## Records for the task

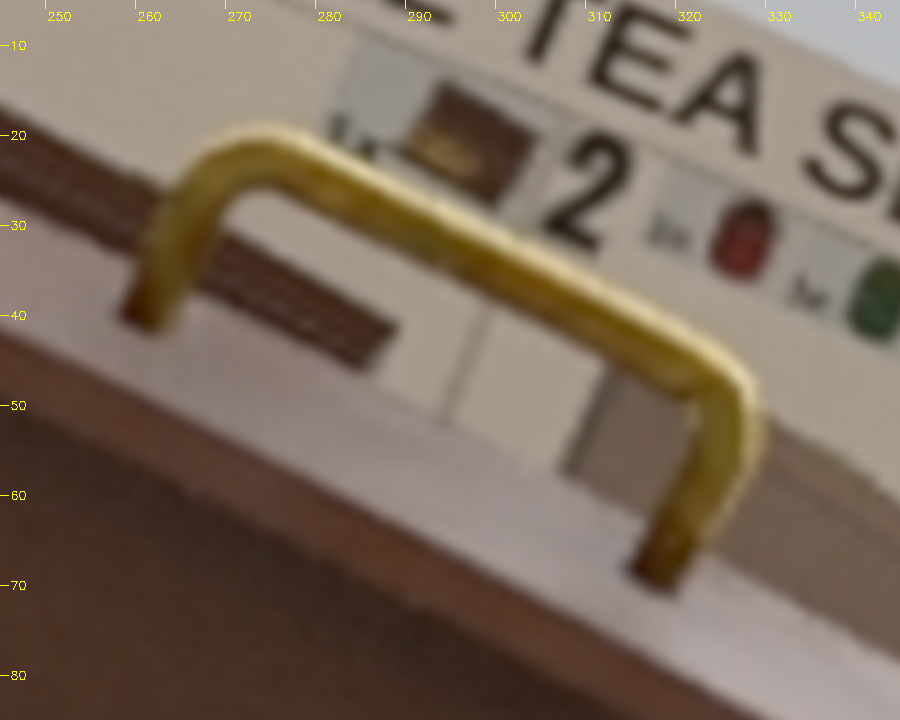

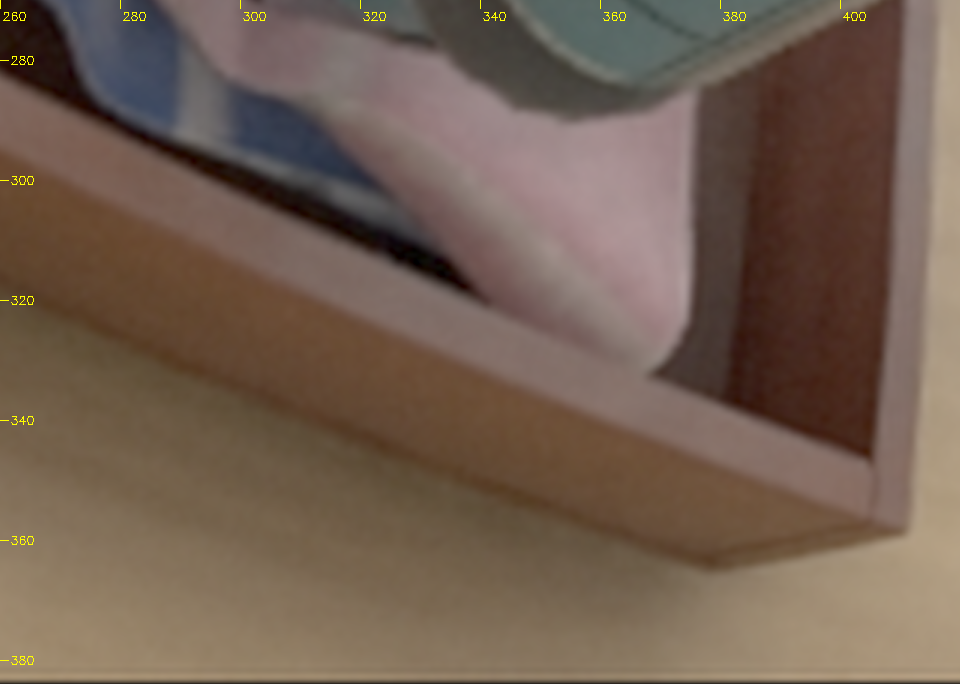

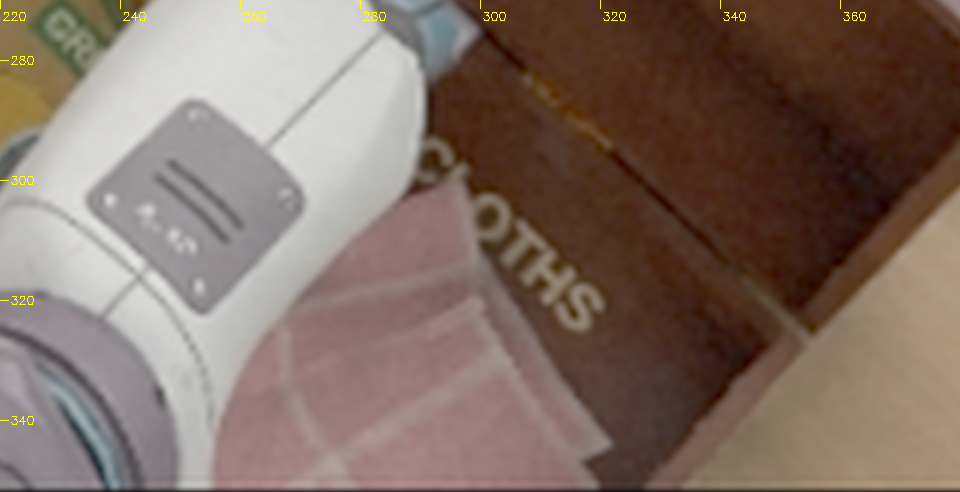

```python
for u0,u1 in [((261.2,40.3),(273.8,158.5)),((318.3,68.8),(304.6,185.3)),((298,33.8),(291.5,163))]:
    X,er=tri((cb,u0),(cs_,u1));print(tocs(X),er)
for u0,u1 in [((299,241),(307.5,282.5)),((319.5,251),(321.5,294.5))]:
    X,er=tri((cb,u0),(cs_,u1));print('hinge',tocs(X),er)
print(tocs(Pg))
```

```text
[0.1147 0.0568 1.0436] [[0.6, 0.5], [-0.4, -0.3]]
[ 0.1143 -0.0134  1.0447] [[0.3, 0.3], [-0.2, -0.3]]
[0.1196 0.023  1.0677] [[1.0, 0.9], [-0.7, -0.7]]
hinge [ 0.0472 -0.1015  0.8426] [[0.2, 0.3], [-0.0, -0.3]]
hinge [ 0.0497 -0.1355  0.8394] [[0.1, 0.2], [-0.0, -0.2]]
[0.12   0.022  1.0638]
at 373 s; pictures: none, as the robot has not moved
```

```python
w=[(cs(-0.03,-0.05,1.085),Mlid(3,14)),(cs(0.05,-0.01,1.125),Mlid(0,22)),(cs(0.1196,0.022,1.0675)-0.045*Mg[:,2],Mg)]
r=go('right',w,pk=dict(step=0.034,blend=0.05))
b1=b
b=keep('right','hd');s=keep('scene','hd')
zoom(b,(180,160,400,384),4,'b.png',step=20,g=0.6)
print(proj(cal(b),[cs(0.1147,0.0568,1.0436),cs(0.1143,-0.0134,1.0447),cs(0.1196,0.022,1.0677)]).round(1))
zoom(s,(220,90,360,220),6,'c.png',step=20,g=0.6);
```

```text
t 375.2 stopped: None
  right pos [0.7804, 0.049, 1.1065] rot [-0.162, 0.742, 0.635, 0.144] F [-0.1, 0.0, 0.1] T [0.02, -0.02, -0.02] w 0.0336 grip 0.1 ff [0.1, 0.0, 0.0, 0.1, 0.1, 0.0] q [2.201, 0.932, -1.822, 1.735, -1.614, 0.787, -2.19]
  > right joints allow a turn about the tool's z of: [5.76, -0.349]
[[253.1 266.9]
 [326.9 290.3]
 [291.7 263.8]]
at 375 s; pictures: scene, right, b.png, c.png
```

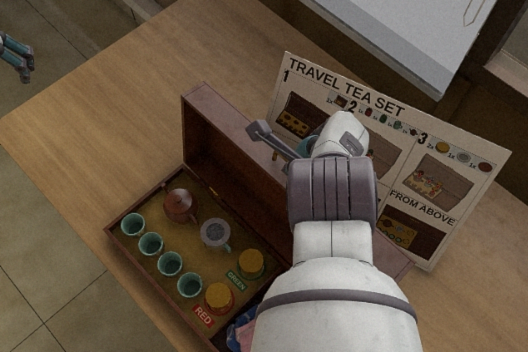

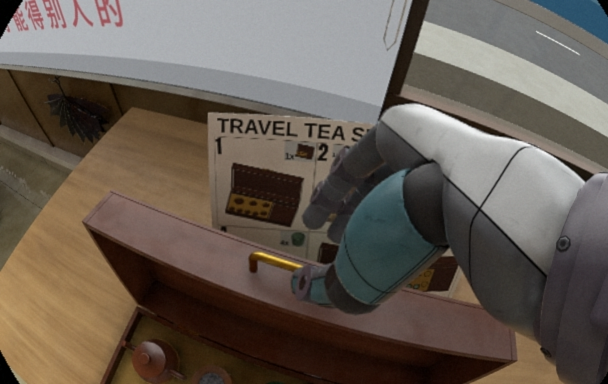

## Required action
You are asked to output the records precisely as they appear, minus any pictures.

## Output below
```python
for u0,u1 in [((261.2,40.3),(273.8,158.5)),((318.3,68.8),(304.6,185.3)),((298,33.8),(291.5,163))]:
    X,er=tri((cb,u0),(cs_,u1));print(tocs(X),er)
for u0,u1 in [((299,241),(307.5,282.5)),((319.5,251),(321.5,294.5))]:
    X,er=tri((cb,u0),(cs_,u1));print('hinge',tocs(X),er)
print(tocs(Pg))
```

```text
[0.1147 0.0568 1.0436] [[0.6, 0.5], [-0.4, -0.3]]
[ 0.1143 -0.0134  1.0447] [[0.3, 0.3], [-0.2, -0.3]]
[0.1196 0.023  1.0677] [[1.0, 0.9], [-0.7, -0.7]]
hinge [ 0.0472 -0.1015  0.8426] [[0.2, 0.3], [-0.0, -0.3]]
hinge [ 0.0497 -0.1355  0.8394] [[0.1, 0.2], [-0.0, -0.2]]
[0.12   0.022  1.0638]
at 373 s; pictures: none, as the robot has not moved
```

```python
w=[(cs(-0.03,-0.05,1.085),Mlid(3,14)),(cs(0.05,-0.01,1.125),Mlid(0,22)),(cs(0.1196,0.022,1.0675)-0.045*Mg[:,2],Mg)]
r=go('right',w,pk=dict(step=0.034,blend=0.05))
b1=b
b=keep('right','hd');s=keep('scene','hd')
zoom(b,(180,160,400,384),4,'b.png',step=20,g=0.6)
print(proj(cal(b),[cs(0.1147,0.0568,1.0436),cs(0.1143,-0.0134,1.0447),cs(0.1196,0.022,1.0677)]).round(1))
zoom(s,(220,90,360,220),6,'c.png',step=20,g=0.6);
```

```text
t 375.2 stopped: None
  right pos [0.7804, 0.049, 1.1065] rot [-0.162, 0.742, 0.635, 0.144] F [-0.1, 0.0, 0.1] T [0.02, -0.02, -0.02] w 0.0336 grip 0.1 ff [0.1, 0.0, 0.0, 0.1, 0.1, 0.0] q [2.201, 0.932, -1.822, 1.735, -1.614, 0.787, -2.19]
  > right joints allow a turn about the tool's z of: [5.76, -0.349]
[[253.1 266.9]
 [326.9 290.3]
 [291.7 263.8]]
at 375 s; pictures: scene, right, b.png, c.png
```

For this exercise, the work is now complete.